Não existia regulação europeia para as redes sociais até ao ano passado, a regulação que existia era apenas a nível nacional, em alguns países. A nível europeu existiam apenas algumas diretivas relativas a comércio eletrónico e direitos dos consumidores, mas ainda era necessário reforçar estas leis e complementá-las!
Por estes motivos, a União Europeia decidiu legislar as Redes Sociais. Em agosto de 2023 foi criada o Regulamento dos Serviços Digitais (RSD), aplicadas a 22 empresas “gigantes” do setor, entre elas Facebook; Instagram; TikTok; X; Apple; Microsoft; Google e Amazon. O RSD tem como principais objetivos proteger os direitos dos cidadãos (principalmente das crianças).
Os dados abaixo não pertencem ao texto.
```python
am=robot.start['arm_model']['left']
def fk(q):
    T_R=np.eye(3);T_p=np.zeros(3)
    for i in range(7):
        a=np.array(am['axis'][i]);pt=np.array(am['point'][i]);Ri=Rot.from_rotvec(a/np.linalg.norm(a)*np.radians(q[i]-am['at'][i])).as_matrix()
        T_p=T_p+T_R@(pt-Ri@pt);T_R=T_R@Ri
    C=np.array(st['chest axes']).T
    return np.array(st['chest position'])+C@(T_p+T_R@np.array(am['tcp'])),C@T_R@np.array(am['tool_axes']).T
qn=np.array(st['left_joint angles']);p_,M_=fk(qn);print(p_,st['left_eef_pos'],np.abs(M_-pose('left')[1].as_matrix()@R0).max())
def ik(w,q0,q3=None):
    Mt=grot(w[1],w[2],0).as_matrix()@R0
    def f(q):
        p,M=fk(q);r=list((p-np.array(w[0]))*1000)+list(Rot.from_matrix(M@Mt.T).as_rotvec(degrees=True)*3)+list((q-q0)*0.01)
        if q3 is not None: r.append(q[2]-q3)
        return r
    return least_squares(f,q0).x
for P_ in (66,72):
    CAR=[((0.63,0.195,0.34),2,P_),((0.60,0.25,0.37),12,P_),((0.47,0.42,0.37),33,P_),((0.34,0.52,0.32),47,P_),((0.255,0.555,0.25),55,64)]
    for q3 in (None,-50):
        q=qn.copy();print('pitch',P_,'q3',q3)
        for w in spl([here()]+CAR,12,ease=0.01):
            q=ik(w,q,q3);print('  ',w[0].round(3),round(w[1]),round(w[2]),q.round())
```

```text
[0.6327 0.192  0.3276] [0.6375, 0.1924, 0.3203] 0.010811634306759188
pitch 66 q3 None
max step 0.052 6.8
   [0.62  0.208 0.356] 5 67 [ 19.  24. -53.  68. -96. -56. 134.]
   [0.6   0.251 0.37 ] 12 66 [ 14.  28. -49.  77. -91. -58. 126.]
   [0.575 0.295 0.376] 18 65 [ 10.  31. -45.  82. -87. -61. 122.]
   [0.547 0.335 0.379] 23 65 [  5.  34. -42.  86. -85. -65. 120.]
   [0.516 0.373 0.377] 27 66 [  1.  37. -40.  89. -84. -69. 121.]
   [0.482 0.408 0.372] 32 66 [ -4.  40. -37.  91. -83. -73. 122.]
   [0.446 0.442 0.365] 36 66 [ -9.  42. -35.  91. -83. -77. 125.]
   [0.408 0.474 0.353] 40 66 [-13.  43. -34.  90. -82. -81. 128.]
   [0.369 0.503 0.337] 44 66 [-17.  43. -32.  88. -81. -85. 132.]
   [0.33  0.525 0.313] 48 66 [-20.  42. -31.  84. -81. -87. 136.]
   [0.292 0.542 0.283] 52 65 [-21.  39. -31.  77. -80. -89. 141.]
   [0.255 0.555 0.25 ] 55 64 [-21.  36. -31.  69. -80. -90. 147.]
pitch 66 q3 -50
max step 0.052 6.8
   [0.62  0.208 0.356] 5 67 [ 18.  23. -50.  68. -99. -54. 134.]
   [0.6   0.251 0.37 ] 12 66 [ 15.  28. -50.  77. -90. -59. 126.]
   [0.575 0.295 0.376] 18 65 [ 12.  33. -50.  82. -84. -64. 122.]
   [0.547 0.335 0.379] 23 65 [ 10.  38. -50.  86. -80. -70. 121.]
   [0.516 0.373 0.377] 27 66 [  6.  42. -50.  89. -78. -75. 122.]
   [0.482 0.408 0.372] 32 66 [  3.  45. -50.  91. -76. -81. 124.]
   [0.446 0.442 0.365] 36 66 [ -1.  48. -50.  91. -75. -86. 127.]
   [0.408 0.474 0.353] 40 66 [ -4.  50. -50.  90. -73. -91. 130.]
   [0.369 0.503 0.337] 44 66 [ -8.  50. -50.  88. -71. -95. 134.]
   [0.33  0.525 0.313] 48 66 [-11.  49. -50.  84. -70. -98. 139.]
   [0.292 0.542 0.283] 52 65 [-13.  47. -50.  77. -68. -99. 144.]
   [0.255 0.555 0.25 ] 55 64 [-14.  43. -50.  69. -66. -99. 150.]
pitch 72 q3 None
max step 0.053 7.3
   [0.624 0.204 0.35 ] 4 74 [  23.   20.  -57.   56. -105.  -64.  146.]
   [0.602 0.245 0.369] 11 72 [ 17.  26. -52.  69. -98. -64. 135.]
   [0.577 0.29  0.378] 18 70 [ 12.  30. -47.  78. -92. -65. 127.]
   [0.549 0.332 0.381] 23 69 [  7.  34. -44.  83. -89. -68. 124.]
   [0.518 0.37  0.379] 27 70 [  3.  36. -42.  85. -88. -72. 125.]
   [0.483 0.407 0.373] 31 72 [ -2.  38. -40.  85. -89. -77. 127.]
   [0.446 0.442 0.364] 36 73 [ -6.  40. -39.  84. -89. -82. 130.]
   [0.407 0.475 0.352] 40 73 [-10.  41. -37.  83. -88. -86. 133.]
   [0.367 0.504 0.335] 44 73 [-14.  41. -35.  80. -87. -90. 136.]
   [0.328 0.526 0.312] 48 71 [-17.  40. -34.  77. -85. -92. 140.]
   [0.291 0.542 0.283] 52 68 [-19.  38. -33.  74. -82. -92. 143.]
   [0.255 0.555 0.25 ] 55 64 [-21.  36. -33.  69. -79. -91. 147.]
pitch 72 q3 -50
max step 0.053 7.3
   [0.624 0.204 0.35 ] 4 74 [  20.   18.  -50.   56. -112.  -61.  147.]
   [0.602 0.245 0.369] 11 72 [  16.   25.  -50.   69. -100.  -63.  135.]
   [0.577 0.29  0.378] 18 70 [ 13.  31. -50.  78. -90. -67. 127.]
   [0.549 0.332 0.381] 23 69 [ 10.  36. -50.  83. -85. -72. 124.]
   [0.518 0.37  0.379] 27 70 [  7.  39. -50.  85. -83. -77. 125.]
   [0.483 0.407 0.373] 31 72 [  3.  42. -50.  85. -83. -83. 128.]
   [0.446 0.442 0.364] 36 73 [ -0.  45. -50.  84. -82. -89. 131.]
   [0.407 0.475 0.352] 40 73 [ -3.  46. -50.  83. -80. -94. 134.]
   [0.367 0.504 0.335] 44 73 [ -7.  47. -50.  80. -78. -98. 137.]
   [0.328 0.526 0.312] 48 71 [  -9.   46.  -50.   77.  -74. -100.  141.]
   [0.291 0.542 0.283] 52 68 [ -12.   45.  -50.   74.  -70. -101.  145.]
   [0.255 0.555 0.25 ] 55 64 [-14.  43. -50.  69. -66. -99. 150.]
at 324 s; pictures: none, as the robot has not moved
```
Esta proteção passa por diminuir a exposição a mensagens de ódio, mas também para proteger os direitos do consumidor e o direito à privacidade, daí englobar empresas de ramos tão diferentes.
A Comissão Europeia anunciou que a 17 de fevereiro de 2024 o Regulamento dos Serviços Digitais (RSD) entrou em vigor para muitas mais empresas. Excluem-se apenas aquelas com menos de 50 funcionários e com receitas inferiores a 50 milhões de euros.
O RSD tem como missão diminuir a exposição a conteúdos ilegais. O pilar fundamental da decisão é que tudo que é ilegal "offline" também se tornará ilegal online.
Este Regulamento faz com que a responsabilidade esteja do lado das plataformas. As redes sociais, além de estarem obrigadas a disponibilizar ferramentas de denúncia de conteúdos (como já o faziam), passam a ter também a responsabilidade de agir rapidamente para os remover. As multas para este género de incumprimentos podem chegar aos 6% da faturação anual da empresa e, inclusive, podem ficar proibidas de operar no espaço europeu, em caso de repetitivas infrações.
As medidas parecem drásticas, mas eram necessárias, são empresas com dimensões astronómicas que pouco ou nada fariam com medidas mais brandas. Esta ideia era extremamente urgente e é até difícil perceber como é que demorou tanto a surgir e a ser implementada.
A principal preocupação é relativa à utilização de VPNs. Se estas normas são apenas aplicadas no espaço europeu como é que garantimos que um utilizador que resida na Europa não utilize sistemas para ocultar a sua localização e contornar estas barreiras? À partida, quando um conteúdo é removido por ser ilegal na UE, será removido da plataforma e não apenas ocultado dos utilizadores europeus. Além do mais o RSD inclui regras que não são exclusivas para o espaço europeu, como por exemplo a proteção dos dados pessoais e transparência dos algoritmos.
A Comissão Europeia fez os possíveis para que o Regulamento seja mais completo e proteja todos os consumidores destes serviços. A importância deste tema foi refletida no trabalho da Comissão.
Também a Google demonstra preocupação para combater as fake news. Decidiu doar 1,5 milhões de euros à Rede Europeia de Normas de Verificação de Factos (EFCSN) com o intuito de garantir que os anúncios e os sites que destaca não apresentam notícias falsas.
Concluindo, apesar de a liberdade de expressão ser um pilar fundamental da democracia, a sua aplicação irrestrita nos serviços digitais pode resultar em consequências prejudiciais, como a disseminação de desinformação e discursos de ódio. Muitos jovens com dificuldades para filtrar e analisar informação de forma crítica estão em fase de formação de opinião e são facilmente manipuláveis por estas pessoas mal-intencionadas.
Sempre ouvimos dizer que a nossa liberdade acaba quando começa a do outro, mas aparentemente essa ideia tem-se vindo a desvanecer. A implementação do Regulamento dos Serviços Digitais por parte da União Europeia representa um passo importante na direção para assegurar um ambiente online seguro, com o intuito de proteger os direitos dos utilizadores sem comprometer a liberdade de expressão legítima.
Promover um ambiente online mais seguro é crucial para evitar uma sociedade cada vez mais polarizada e potencialmente perigosa, onde o sentido crítico é muitas vezes superado pela pressão do grupo e pela manipulação de ideias extremistas.